Then he took a few steps back and dropped into a cowhide chair. On the end table were pictures from his years in the Air Force, before he’d started his own defense-contracting company. One framed photo showed Joshua and a former president, shaking hands after his successful surveillance flight over Iran. Another showed him with several members of the Joint Chiefs of Staff. The third, his favorite, showed Abigail back when she practiced law with a D.C. firm; she was heading down the steps of the federal courthouse in Washington after arguing a case to the Court of Appeals — one of many she would win.

  Suddenly, Joshua’s attention was drawn to the ticker scrolling across the bottom of the screen.

  NORTHERN AIR FLIGHT FROM CHICAGO CRASHES ON TAKEOFF. FEAR NO SURVIVORS. FLIGHTS FROM LAX AND NEW YORK TURNED BACK.

  Joshua yelled to Abigail, who dashed into the room. Joshua pointed at the message that was still scrolling.

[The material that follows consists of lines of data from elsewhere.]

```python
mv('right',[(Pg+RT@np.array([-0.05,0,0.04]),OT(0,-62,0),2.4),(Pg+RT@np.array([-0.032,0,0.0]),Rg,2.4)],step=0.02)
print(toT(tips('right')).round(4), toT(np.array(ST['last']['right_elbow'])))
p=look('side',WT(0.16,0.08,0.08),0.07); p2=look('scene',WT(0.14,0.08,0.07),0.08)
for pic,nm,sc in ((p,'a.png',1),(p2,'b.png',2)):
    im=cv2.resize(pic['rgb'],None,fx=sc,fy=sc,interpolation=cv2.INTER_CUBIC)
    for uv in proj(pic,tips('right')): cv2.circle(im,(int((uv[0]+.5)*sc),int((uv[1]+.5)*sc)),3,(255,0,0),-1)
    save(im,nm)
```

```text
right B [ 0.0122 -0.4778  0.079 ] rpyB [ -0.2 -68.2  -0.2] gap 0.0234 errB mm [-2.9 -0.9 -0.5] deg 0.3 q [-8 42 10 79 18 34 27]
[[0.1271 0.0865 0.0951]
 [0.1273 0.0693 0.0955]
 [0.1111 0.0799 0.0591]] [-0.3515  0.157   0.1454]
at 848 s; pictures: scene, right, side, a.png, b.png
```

  A look of panic came over Abigail’s face. “Flight numbers … what flight numbers?”

  “They haven’t given any. What’s Deborah’s flight out of JFK? Where’d you write that down?” Abigail dashed to her study. Joshua was trying to make sense out of it.

  Three flights in three parts of the country. One crashed. Two turned around. This is sounding terribly familiar …

  FIVE

  Washington, D.C.

  Mike Leaky sat at his desk eating a Cuban sandwich and slurping Mountain Dew from a plastic bottle. He was hitting the Dew because he needed an energy boost. He’d been out late partying the night before.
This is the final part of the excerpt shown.